The two-day event scheduled for March 10th and 11th will bring together primary care providers, allied health care professionals, primary care health teams, community organizations, community health workers, and people living and or caring for others with the disease.

“The Department of Health is very proud of the work which has been done to bring the summit together and to end the HIV epidemic in the U.S. Virgin Islands by 2030,” said Dr. Esther Ellis, D.O.H.'s territorial epidemiologist.

A release D.O.H. issued in February says the department along with its partners are aiming to eliminate HIV and related stigmas while linking Virgin Islanders to modern HIV care and support services. 

In the release, Robert Thompson, HIV prevention coordinator for the Dept. of Health Communicable Disease Division, stated, “We are excited to strengthen HIV care services in the territory as we approach our goal of getting to zero and ending the HIV epidemic in the USVI by 2030.”

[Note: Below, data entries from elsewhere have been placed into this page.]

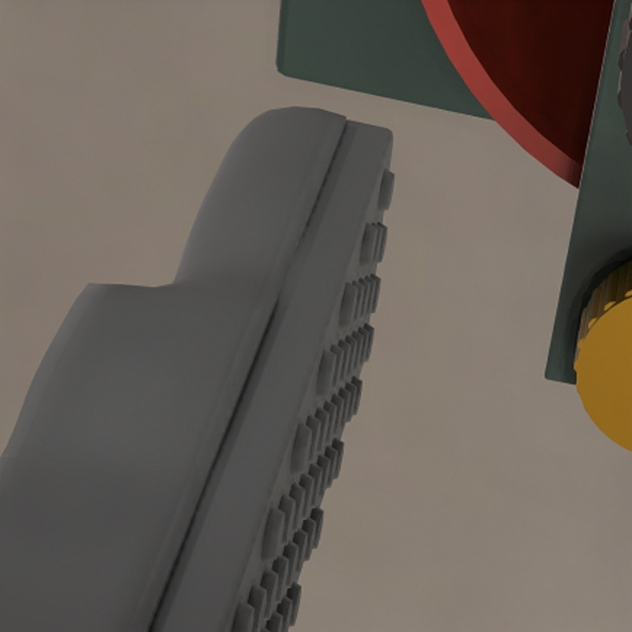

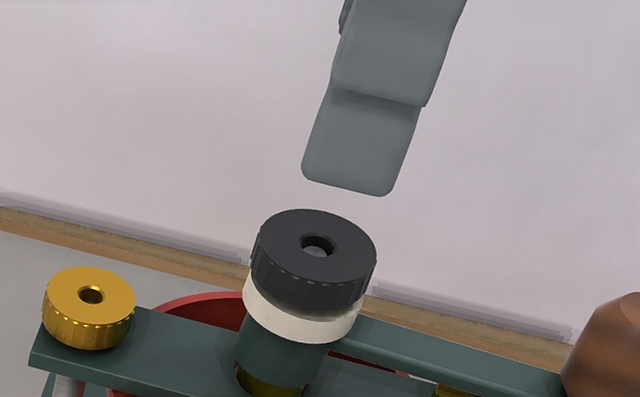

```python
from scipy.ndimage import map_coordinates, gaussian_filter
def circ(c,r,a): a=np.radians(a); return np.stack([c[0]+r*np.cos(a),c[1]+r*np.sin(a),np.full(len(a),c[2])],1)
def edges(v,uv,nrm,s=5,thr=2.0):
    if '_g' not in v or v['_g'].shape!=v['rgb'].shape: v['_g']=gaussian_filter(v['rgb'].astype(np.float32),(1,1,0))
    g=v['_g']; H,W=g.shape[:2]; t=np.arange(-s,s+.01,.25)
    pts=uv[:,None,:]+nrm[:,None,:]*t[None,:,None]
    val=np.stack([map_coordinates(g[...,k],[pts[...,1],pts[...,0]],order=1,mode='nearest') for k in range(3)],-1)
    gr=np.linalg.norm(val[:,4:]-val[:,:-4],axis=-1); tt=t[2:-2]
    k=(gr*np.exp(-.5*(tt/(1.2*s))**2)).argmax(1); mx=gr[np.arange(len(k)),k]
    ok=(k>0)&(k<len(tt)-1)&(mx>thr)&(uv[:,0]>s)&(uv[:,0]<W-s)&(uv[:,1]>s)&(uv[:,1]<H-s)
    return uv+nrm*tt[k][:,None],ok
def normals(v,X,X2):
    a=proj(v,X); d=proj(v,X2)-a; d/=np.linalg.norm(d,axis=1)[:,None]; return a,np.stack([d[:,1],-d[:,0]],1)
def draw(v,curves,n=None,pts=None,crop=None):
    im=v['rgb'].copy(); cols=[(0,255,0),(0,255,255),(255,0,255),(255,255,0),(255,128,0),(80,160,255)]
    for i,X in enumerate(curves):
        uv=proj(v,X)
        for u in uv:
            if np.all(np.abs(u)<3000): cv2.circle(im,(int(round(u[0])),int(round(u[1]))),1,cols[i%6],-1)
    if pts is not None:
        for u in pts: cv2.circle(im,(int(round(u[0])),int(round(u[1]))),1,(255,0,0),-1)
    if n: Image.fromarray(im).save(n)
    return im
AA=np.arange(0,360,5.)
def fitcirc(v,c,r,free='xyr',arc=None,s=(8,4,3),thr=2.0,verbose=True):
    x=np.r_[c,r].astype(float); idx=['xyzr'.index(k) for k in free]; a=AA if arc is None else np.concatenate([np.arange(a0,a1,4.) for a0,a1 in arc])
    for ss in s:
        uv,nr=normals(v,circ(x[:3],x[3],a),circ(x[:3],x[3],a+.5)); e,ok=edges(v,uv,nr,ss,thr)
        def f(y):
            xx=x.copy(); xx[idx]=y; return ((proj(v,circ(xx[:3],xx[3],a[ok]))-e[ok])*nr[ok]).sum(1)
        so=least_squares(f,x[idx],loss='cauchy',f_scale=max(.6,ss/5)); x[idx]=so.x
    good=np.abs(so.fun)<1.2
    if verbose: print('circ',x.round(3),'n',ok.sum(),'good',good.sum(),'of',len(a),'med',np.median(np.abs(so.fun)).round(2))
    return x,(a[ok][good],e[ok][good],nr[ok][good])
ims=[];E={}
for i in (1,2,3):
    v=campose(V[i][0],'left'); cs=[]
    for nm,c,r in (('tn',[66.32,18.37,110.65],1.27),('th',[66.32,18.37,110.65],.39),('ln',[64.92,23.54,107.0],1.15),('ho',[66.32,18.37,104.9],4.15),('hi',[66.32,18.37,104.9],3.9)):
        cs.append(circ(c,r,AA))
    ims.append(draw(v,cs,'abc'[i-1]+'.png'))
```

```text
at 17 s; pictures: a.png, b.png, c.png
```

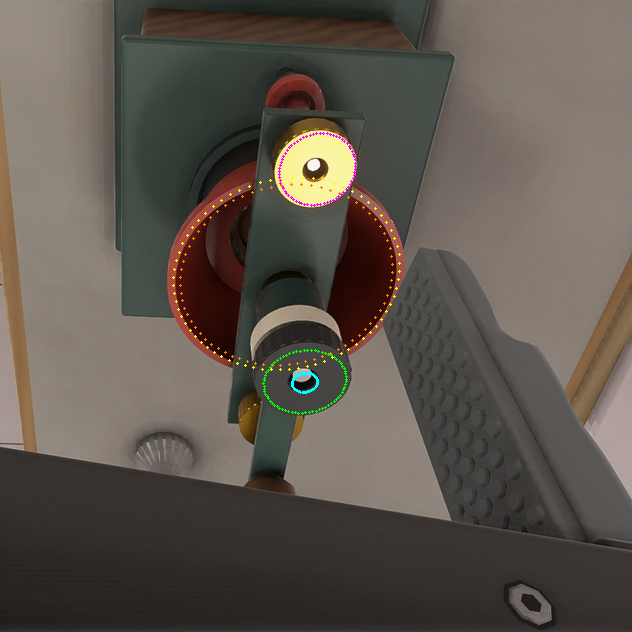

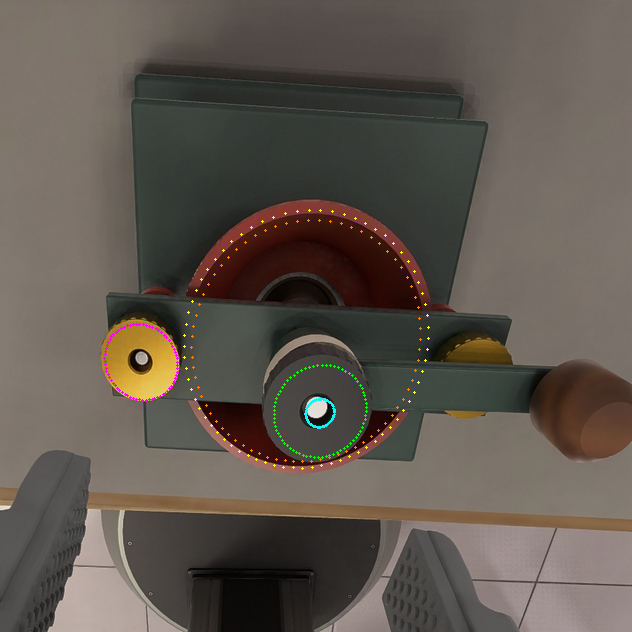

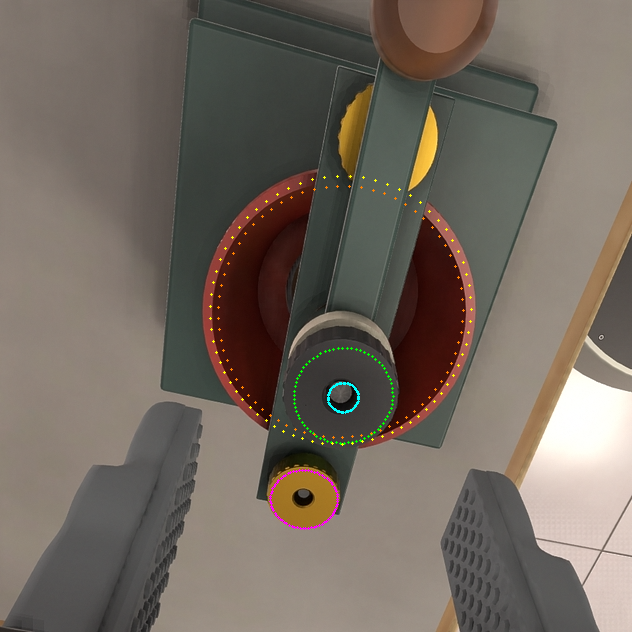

The Joint United Nations Program on HIV/AIDS, called UNAIDS, unites the efforts of 11 UN organizations—UNHCR, UNICEF, WFP, UNDP, UNFPA, UNODC, UN Women, ILO, UNESCO, WHO, and the World Bank—and works closely with global and national partners towards ending the AIDS epidemic by 2030 as part of the Sustainable Development Goals.

Dr. Ellis said the March event will be the first HIV summit to be held in the Virgin Islands, and participants will be both local and regional healthcare providers and advocates working for the education and prevention of HIV. 

The summit is occurring weeks after it was announced that a patient with leukemia in the United States has become the first woman to be cured of HIV after receiving a stem cell transplant.

The case, presented at the Conference on Retroviruses and Opportunistic Infections in the U.S. city of Denver, was the first involving umbilical cord blood to treat acute myeloid leukemia, which starts in blood-forming cells in the bone marrow. 

Since receiving the cord blood, the middle-aged woman of mixed race has been in remission and free of HIV for 14 months, without the need for potent treatments known as antiretroviral therapy. The donor was naturally resistant to the virus that causes AIDS.